Sheela Bhatt reports from Firozabad, the country's centre for glass bangles, on what life is like for its workers in the wake of the lockdown.
Photographs and videos: Sheela Bhatt.
From Agra I drive down to Firozabad, an industrial city in Uttar Pradesh famed for its decades-old business of chudiyas (glass bangles). The city sustains more than 800,000 people directly and indirectly in the age-old business of making glass bangles.
In highly inhuman conditions, amidst unbearable heat, poor workers make glass bangles that are supplied all over India.
Every other household in the poorer localities of Firozbad is involved in making bangles. At Shyam Nagar in Karbala, Vinod Kumar is sitting in an open area outside his home.
"Shyam Nagar is a 100 per cent chudiya kamgar colony. Yahan log roz kamakar roz khate hain (we are all daily wage earners). Everybody works on an hourly basis," says Vinod Kumar.
"Our income is based on buffing bangles. Our entire family is engaged in the bangle industry. To all of us, this lockdown is unbearable, unsustainable. On a regular day, we skip lunch even, because the more we heat two ends of bangles the more we earn."
Seeing us speak, more than 30 people encircled us in no time.
Looking at my concerned expression, Vinod Kumar says there is no social distancing inside the colony.
"Ghutan hoti hai (it feels claustrophobic)," one woman says.
Het Singh, who works for the Samajwadi Party, is unhappy with the UP government. "Since the lockdown, no sarkari officer has entered our colony. We have 8,000 voters in the area, and more than 5,000 work in bangle factories or earn from it," says Singh.

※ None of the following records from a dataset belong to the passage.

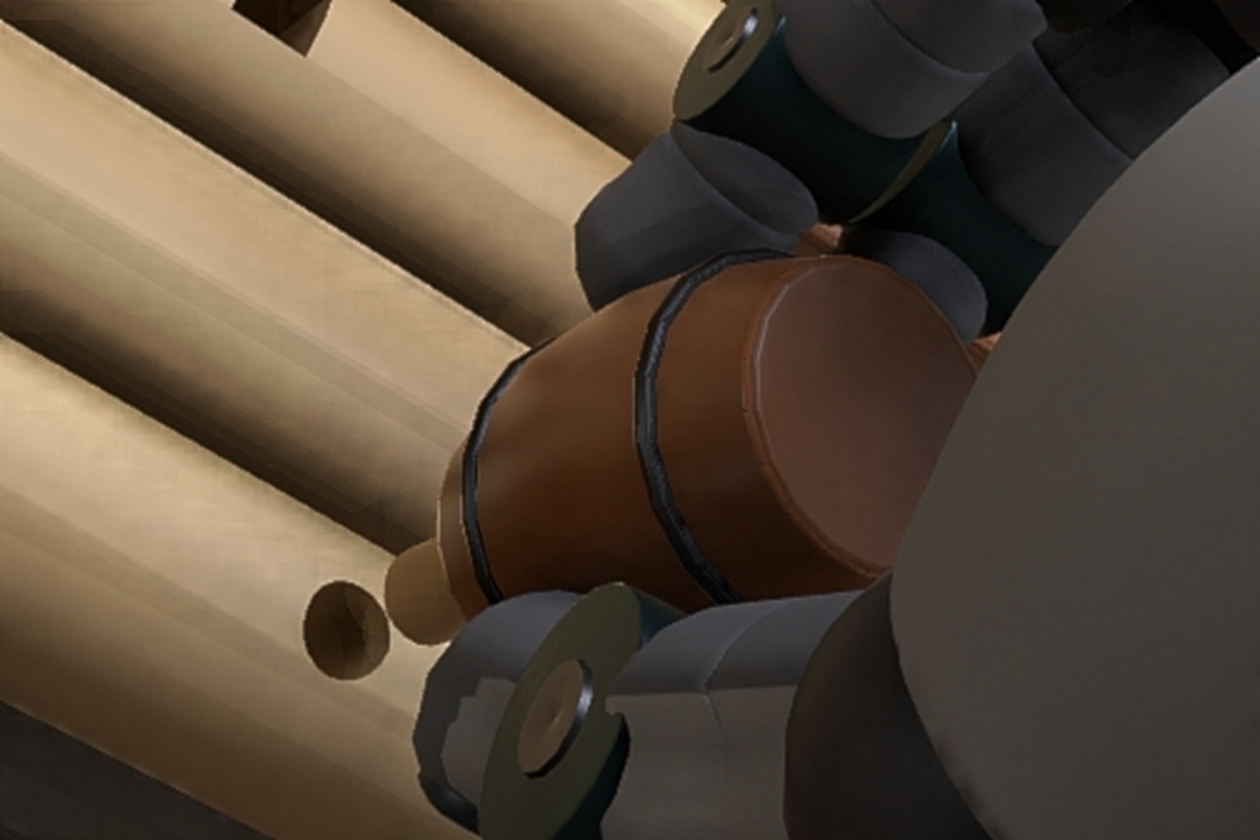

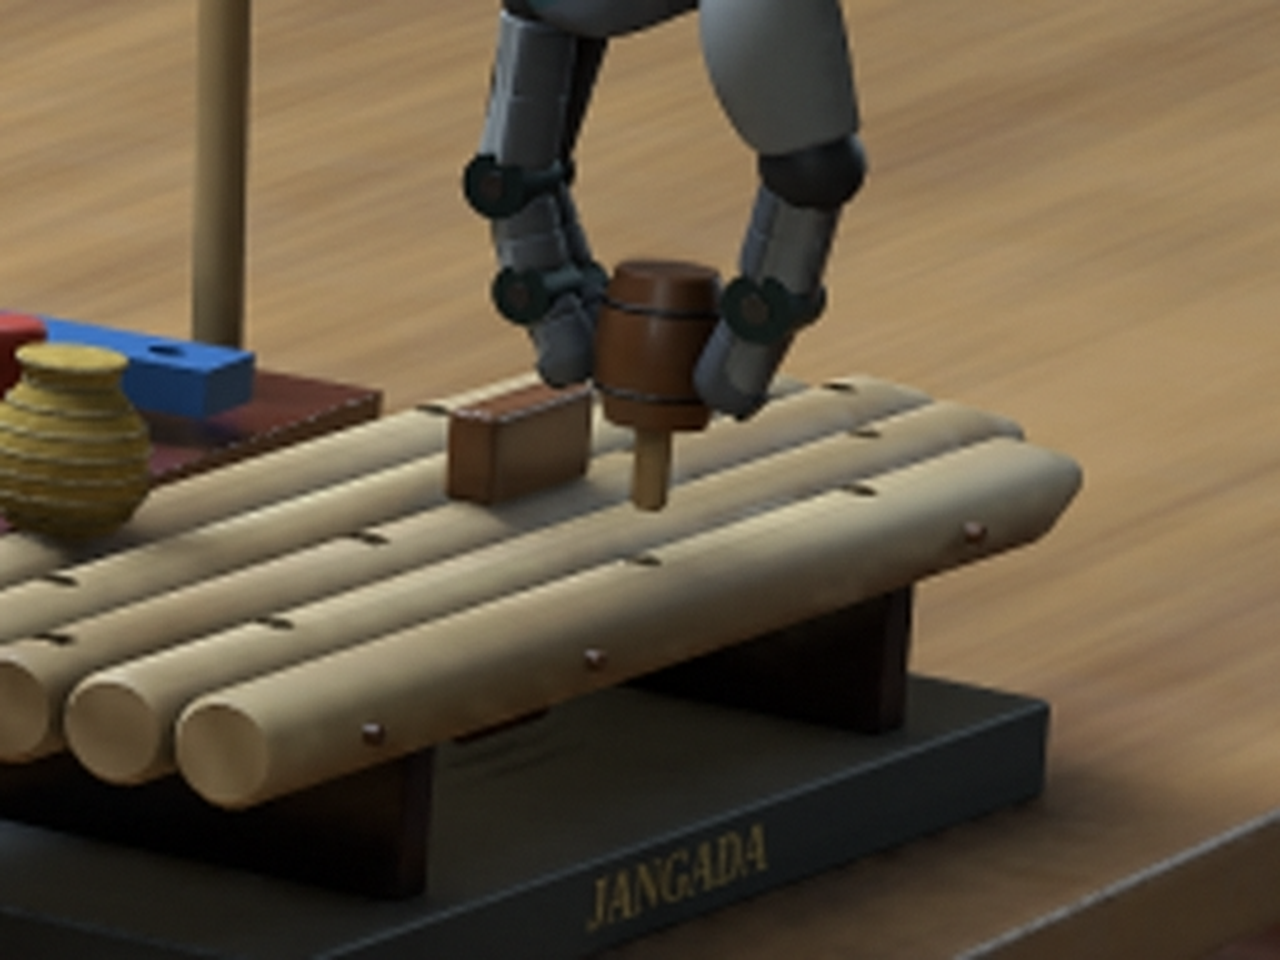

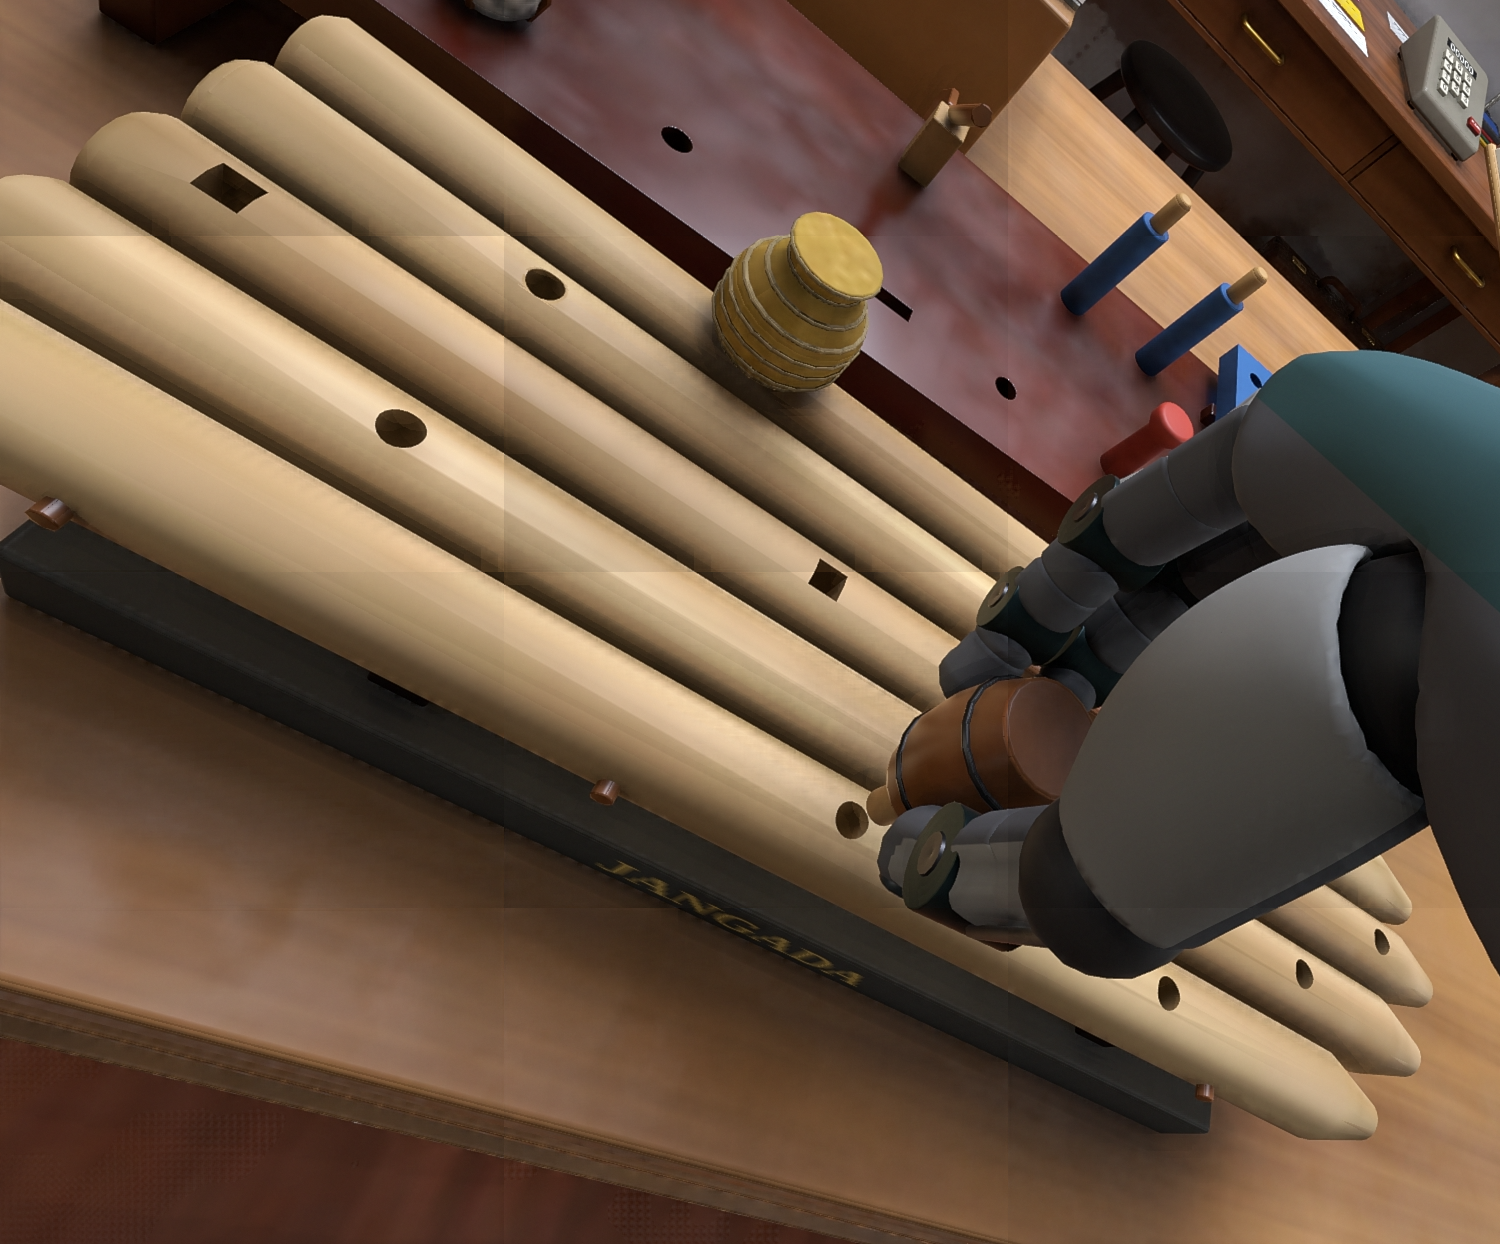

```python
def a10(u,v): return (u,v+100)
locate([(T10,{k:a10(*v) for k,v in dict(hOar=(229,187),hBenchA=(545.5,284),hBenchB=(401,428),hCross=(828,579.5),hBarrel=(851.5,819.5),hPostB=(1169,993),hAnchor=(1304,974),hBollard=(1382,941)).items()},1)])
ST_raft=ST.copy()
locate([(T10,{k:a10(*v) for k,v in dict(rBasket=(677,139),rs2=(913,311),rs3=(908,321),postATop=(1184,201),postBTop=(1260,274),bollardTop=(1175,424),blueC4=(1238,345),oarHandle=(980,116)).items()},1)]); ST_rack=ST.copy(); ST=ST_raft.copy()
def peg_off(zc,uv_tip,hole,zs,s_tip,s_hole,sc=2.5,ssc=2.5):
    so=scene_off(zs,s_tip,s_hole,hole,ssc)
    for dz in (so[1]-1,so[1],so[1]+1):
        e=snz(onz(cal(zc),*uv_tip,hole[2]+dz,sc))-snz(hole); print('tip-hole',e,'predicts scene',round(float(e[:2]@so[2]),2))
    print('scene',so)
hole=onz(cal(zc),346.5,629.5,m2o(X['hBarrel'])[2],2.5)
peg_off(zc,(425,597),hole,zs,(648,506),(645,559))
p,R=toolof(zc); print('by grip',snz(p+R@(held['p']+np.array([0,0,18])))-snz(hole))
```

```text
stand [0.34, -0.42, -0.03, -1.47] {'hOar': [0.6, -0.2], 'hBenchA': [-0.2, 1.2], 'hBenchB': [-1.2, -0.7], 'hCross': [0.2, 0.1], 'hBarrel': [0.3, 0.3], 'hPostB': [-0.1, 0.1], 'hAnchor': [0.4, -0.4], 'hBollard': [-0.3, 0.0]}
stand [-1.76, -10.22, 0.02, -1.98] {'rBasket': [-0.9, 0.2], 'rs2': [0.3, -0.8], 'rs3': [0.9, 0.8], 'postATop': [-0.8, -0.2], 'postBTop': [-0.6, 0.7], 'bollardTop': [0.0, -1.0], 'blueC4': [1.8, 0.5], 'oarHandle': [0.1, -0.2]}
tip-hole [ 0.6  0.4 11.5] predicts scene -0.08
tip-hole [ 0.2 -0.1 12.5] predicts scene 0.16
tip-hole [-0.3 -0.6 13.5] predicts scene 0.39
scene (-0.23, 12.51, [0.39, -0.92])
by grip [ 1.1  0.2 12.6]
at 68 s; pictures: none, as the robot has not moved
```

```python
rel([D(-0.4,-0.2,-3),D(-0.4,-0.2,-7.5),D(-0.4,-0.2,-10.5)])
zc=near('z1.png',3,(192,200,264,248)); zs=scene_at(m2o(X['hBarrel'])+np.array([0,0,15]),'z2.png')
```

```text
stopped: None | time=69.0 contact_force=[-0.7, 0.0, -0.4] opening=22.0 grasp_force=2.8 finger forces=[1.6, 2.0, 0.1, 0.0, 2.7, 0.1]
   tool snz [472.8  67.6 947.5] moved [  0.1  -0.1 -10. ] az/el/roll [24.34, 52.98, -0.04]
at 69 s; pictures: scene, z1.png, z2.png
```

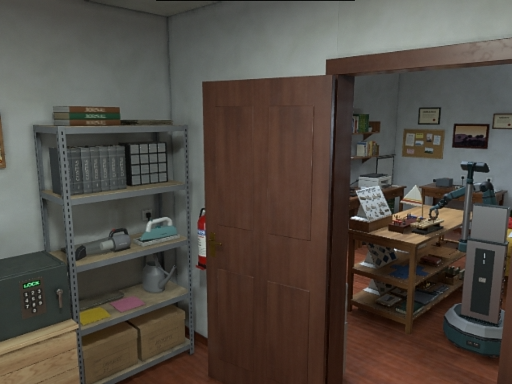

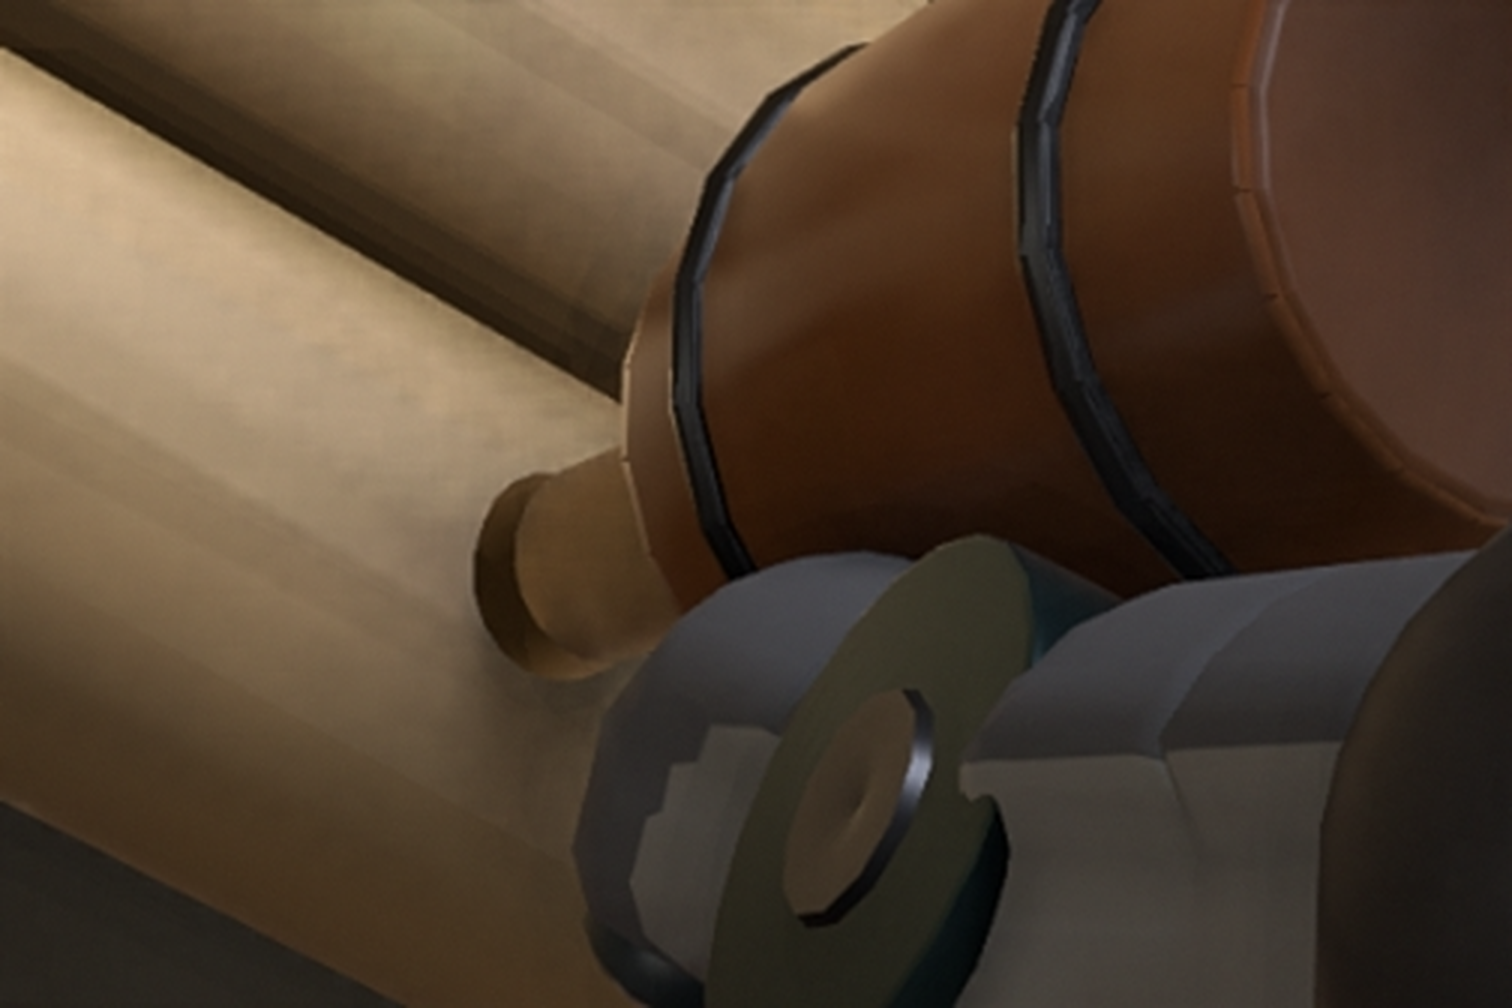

"Chakka jam hai, majdoor pareshan hai (the factories are closed, workers are troubled). I met our area's additional district magistrate to give us rations. He said the ration supply will start after the survey," Singh adds.
Mithilesh, below, shows me how, four months ago, the government without notice cancelled her ration card.
A widow, she asks, "How will I get the ration provided by the government now? With no work, I don't have money even to buy milk."
Everyone in Shyam Nagar is angry with local traders who, they allege, sell milk and foodstuffs at hiked prices.
Mithilesh's son Govind is worried about another issue.
In the cities, particularly in New Delhi, people were extremely disturbed to see visuals of migrant labourers at the Anand Vihar bus stand after the lockdown was enforced.
On the other hand, the same visuals have created tension in UP, Madhya Pradesh and Bihar.
Govind, speaking from inside his home, says, "They should not have been allowed to leave Delhi. The government should have been strict with them. Only after a medical check-up should they have been allowed to visit their villages."
"But what would they eat in Delhi without a job? They would have remained hungry," I tell him. "Even neighbours don't help in Delhi."
Govind, a young man who is engaged in bangles buffing and earns Rs 200 daily, cuts short my argument.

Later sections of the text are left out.